Rabieh felt a mixture of yearning and jealousy as the people in the video-some of whom he knew- danced and laughed to Pharrell’s “Happy”.
University students, old friends, children, and even manual laborers alike danced and clapped their hands with radiant, beaming faces. He missed Beirut and how it stank of borderline personality disorder: the country had been on the verge of collapse for as long as anybody could remember yet still it tried, often in vain, to put an image of strength and show off what little beauty it had left.
Nothing had changed since his departure; it had only been a month, after all.
He decided he’d had enough and shut the tab housing the video. He reopened Facebook on impulse-years of wasting time on the internet hammered that habit into him-and scanned his newsfeed.
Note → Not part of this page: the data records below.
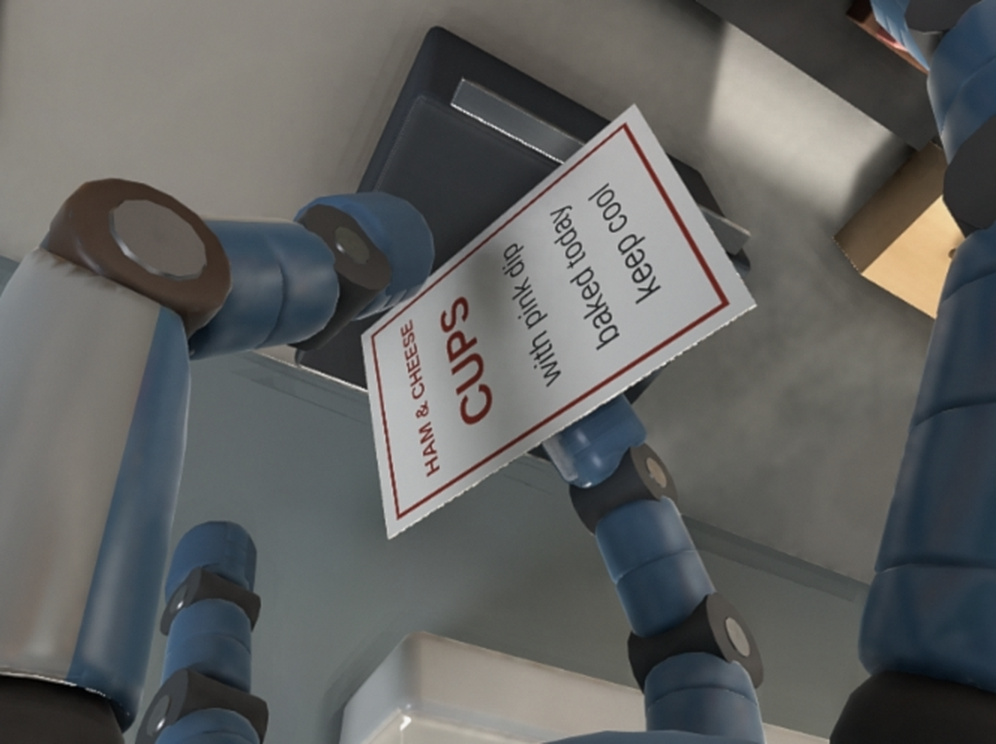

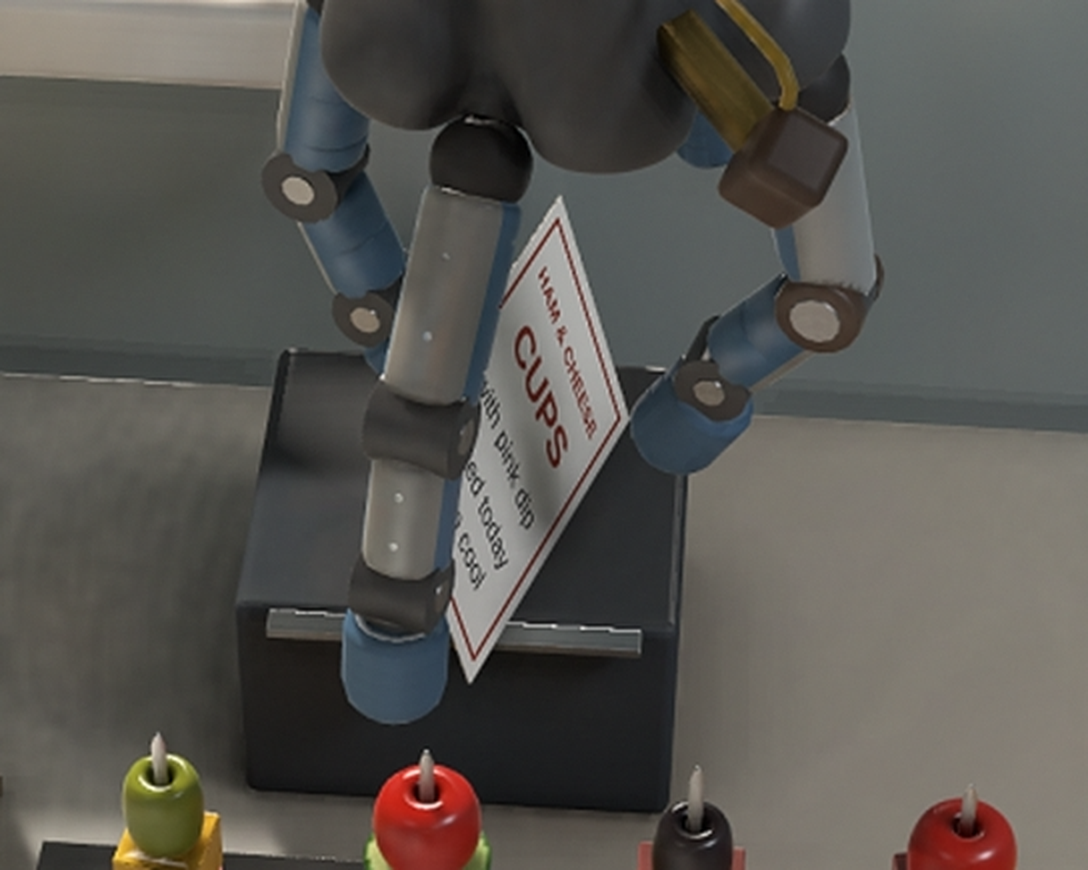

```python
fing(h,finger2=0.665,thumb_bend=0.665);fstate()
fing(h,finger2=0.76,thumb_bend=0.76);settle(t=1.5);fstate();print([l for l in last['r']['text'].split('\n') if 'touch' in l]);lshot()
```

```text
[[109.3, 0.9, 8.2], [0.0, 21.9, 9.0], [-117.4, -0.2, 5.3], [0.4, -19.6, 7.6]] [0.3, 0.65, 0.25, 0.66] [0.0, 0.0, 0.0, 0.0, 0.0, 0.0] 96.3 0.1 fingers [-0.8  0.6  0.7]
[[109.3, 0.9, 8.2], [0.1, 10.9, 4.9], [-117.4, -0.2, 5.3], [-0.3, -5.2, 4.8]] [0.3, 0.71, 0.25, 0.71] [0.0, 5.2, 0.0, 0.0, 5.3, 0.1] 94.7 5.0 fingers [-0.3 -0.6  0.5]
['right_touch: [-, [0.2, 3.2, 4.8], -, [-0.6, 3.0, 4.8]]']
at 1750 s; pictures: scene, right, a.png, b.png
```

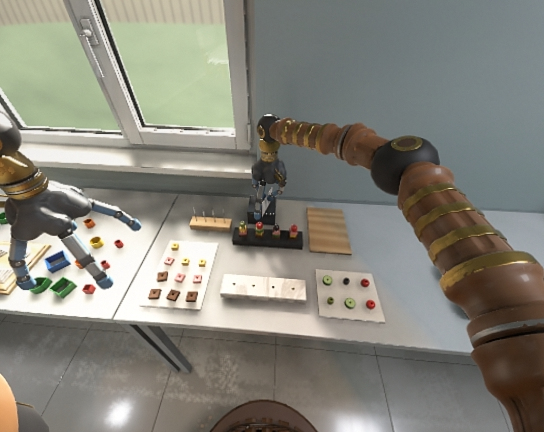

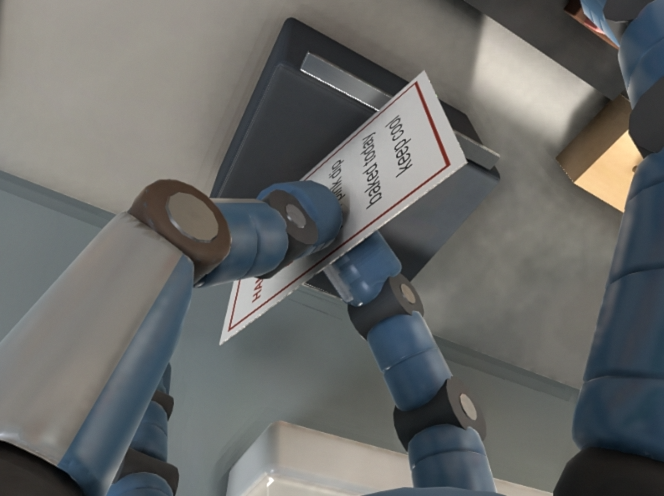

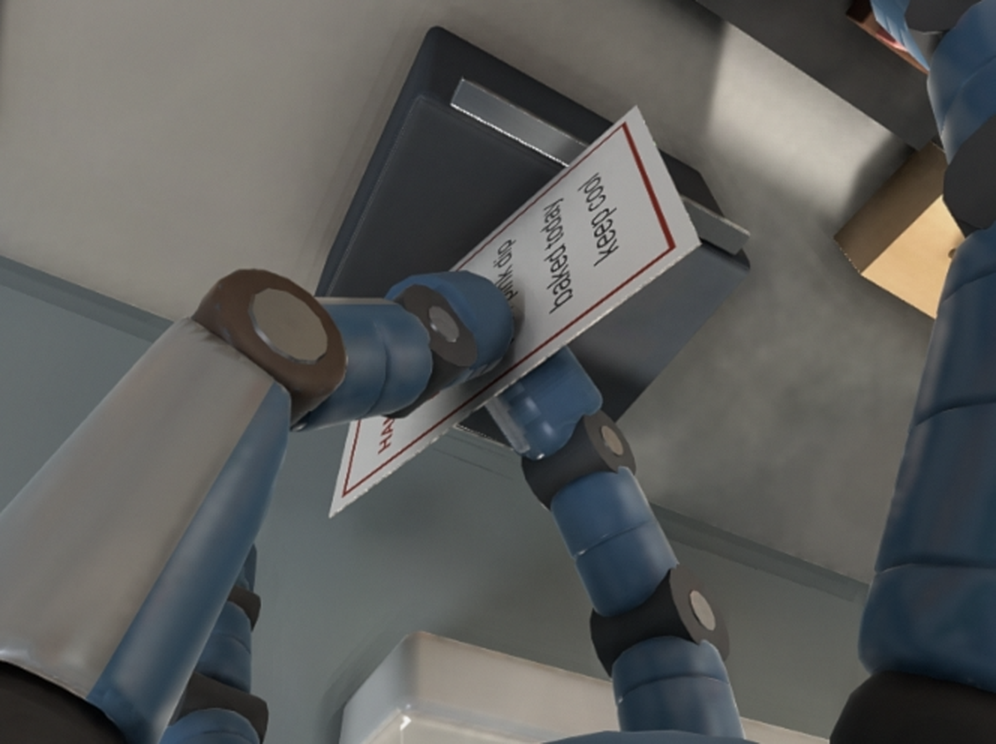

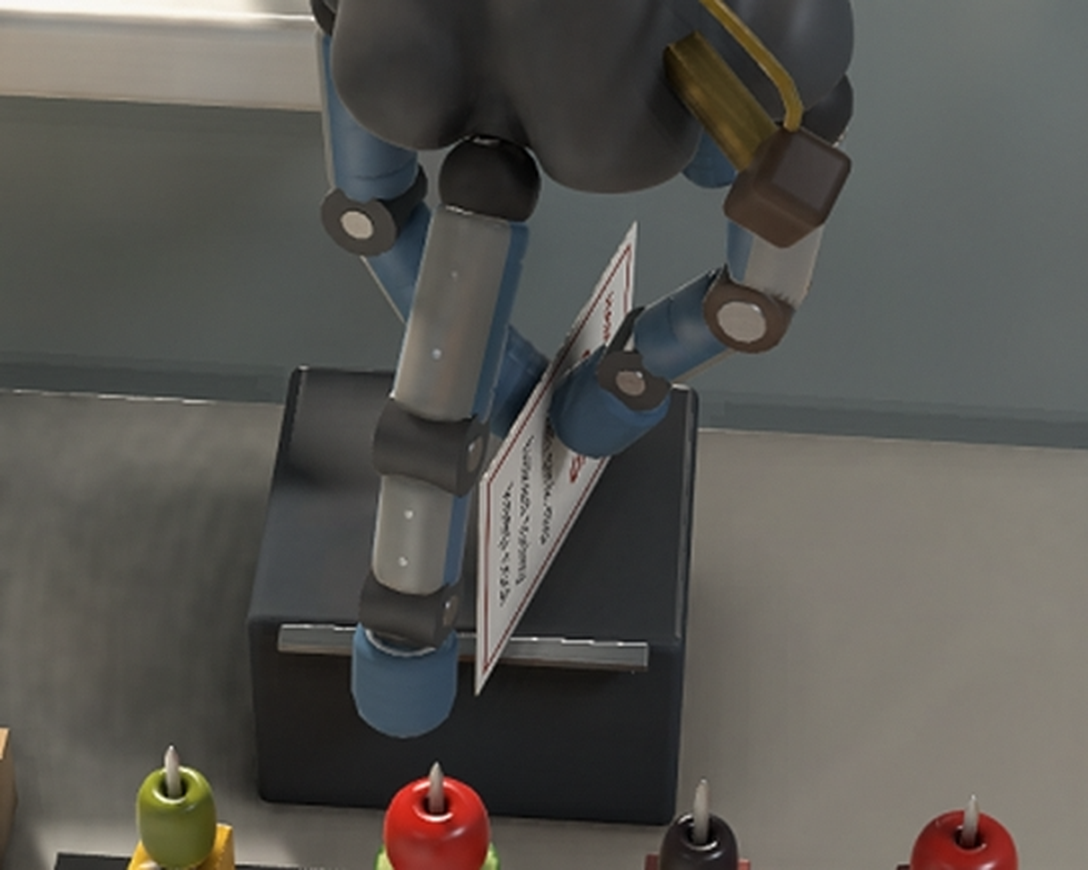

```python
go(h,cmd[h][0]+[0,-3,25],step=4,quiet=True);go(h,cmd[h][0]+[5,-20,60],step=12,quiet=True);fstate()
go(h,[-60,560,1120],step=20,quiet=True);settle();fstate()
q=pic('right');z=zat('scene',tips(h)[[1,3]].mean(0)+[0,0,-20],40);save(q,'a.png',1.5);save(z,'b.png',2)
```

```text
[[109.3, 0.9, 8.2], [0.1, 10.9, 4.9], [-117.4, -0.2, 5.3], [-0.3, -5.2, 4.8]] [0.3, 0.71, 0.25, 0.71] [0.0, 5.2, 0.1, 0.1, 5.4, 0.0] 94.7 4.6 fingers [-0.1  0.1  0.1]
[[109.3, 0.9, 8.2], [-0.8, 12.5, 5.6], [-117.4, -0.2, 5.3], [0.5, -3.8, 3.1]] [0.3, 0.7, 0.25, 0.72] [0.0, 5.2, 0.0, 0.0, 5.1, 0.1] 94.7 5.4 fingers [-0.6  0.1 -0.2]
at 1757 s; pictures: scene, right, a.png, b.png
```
A picture immediately caught his attention: a balcony view of a street in Beirut with two masked gunmen standing guard before a closed shop.
The hell? He thought as he opened two more tabs to get an idea of things. He punched in the addresses to local news agencies and was instantly greeted with, “Gunfire Heard in Beirut Neighborhood” and “Pro and Anti-Syrian Regime Gunmen Clash in Beirut Suburb”.
Rabieh closed his eyes and exhaled deeply. Nothing had changed.
He thought back to the video and how happy the people in it seemed.
“It was all an act,” he told himself. Personal situations aside, the fact that they were still there-a good number of them unable to leave as easily as he did thanks to his dual nationality-automatically marked them as miserable at heart, only donning masks so that the rest of the world would be convinced to come and spend their money in Lebanon’s clubs and beaches.
And yet Rabieh had witnessed-hell, he’d taken part in-that damn-those-barbarians, devil-may-care attitude of partying all worries away. After all, wouldn’t dancing in that video if he had been asked to? Didn’t he miss that bizarre duality that governed the lives of him and everyone else in Lebanon?
He checked the time on his computer and read 3:10 AM on the display.
This isn’t the time for introspection, he thought. There’s always another time for that.
He prepared himself for bed and shut down his computer.
“Oh, home,” he sighed as he placed the computer to the side and tucked himself in.